- The Washington Times - Wednesday, April 20, 2005

The Texas Legislature is considering legislation that would ban homosexuals and bisexuals from becoming foster parents.

If the legislation is enacted, Texas would be the only state in the nation with such a restriction.

Arkansas had banned homosexuals — or any family with a homosexual member — from foster parenting, but a judge ruled the law unconstitutional.

The Texas version emerged Tuesday as a late House amendment after nearly five hours of debate over a massive overhaul of the state’s child and adult protective services.

Rep. Robert Talton, Pasadena Republican, said he added the proposal as an amendment because it would not get a hearing if he filed it as a separate bill.

“It’s our responsibility to make sure that we protect our most vulnerable children, and I don’t think we are doing that if we allow a foster parent that is homosexual or bisexual,” he said. “I think a child ought to have the opportunity to be presented to a traditional family as such.
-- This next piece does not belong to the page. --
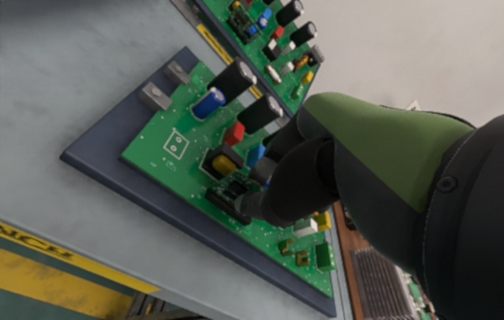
“And if they choose to be homosexual or lesbian, then that’s their choice when they are 18.”

Several Democrats argued against the amendment, but it passed by a 81-58 vote in the heavily Republican-controlled House.

“We are here to put children first, not ideology,” said Rep. Mike Villarreal, San Antonio Democrat. “How are we going to implement Representative Talton’s inquisition?”
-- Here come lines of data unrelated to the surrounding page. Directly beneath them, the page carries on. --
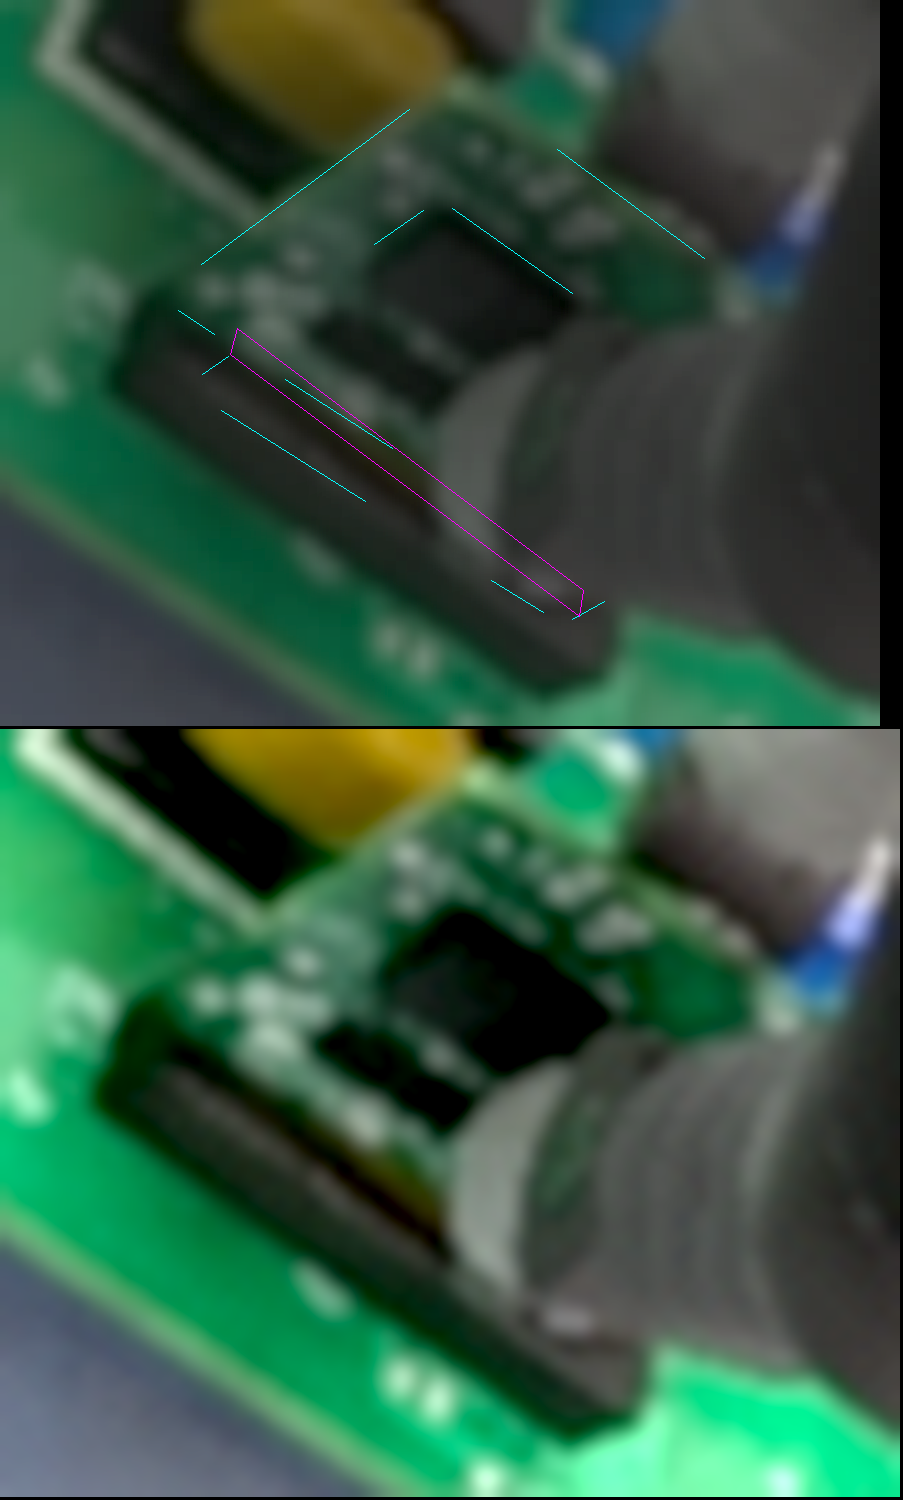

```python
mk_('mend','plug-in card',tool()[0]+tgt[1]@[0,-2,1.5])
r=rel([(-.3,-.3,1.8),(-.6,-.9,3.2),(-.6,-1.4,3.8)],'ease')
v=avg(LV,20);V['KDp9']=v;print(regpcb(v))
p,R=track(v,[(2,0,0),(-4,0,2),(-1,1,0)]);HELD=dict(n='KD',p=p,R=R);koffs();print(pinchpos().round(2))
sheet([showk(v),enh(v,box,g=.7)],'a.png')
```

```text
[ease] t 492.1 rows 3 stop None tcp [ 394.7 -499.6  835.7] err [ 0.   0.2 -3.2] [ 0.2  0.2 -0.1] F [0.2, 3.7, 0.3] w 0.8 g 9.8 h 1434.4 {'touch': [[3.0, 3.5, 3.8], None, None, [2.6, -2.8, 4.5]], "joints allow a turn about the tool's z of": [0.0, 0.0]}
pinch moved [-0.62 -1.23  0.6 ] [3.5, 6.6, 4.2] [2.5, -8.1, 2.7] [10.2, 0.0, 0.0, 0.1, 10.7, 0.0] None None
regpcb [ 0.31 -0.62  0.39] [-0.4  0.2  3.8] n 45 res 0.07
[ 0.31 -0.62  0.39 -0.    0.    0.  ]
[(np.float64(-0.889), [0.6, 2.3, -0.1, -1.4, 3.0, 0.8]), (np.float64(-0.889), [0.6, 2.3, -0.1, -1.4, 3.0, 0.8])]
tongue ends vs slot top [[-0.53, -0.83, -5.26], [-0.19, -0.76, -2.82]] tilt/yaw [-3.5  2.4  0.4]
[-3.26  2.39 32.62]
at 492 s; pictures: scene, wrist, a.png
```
“The system is broken and together we must fix it,” said Rep. Suzanna Gratia Hupp, Lampasas Republican who sponsored the House bill’s widespread overhaul of the state’s programs for children.

In addition to revamping the system of handling abuse or neglect cases, the Hupp bill would add about $250 million to the agency’s budget for 848 more investigators, increased monitoring of foster homes and a streamlining of services.

Private companies, which now handle three of every four foster homes in Texas, would manage them all under the bill.

The realignment bill passed by a 126-16 vote.

Mrs. Hupp said she agreed “with the philosophy” of the Talton amendment, but was not sure whether it would remain part of the legislation.

The Senate has passed a more moderate approach to Child Protective Services reform.

Rep. Carlos Uresti, a Democrat and co-sponsor of the Hupp bill, is expected to be a member of the House-Senate conference committee that will iron out the final legislation.

He said he was not sure the anti-homosexual portion would remain.

“I would hope the Senate will have a little more sense, and be a little more sensitive,” he said.